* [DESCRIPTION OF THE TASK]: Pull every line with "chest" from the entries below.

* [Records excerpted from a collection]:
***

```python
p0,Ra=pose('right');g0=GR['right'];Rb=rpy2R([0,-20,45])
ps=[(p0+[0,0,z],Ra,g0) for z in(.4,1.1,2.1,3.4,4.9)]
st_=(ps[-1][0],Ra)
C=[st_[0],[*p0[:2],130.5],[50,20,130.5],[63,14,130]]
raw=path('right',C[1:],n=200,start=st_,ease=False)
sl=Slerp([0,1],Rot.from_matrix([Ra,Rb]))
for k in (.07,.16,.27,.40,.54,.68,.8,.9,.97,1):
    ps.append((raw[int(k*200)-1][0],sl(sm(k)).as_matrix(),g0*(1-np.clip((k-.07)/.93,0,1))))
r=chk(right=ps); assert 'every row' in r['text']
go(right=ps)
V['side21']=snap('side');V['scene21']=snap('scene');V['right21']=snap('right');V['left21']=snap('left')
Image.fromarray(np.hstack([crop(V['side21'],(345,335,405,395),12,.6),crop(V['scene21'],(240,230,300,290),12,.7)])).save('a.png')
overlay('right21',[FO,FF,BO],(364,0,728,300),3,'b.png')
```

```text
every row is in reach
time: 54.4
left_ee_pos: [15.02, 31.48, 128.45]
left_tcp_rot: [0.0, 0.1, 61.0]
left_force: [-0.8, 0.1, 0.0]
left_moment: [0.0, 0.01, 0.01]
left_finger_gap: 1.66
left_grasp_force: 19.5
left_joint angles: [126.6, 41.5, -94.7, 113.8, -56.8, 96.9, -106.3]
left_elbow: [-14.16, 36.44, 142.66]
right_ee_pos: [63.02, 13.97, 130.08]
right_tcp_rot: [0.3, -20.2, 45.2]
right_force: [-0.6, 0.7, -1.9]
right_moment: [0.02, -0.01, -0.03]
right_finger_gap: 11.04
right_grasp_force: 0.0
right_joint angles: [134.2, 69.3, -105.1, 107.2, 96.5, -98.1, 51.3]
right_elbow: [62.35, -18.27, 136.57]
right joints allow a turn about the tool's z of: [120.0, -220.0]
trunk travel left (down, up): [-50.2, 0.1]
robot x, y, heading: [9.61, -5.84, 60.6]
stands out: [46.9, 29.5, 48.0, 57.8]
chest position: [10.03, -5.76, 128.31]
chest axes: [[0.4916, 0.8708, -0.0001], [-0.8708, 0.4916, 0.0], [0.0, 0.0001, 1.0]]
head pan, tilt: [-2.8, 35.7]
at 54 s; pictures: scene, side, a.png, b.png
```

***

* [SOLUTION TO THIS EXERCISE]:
chest position: [10.03, -5.76, 128.31]
chest axes: [[0.4916, 0.8708, -0.0001], [-0.8708, 0.4916, 0.0], [0.0, 0.0001, 1.0]]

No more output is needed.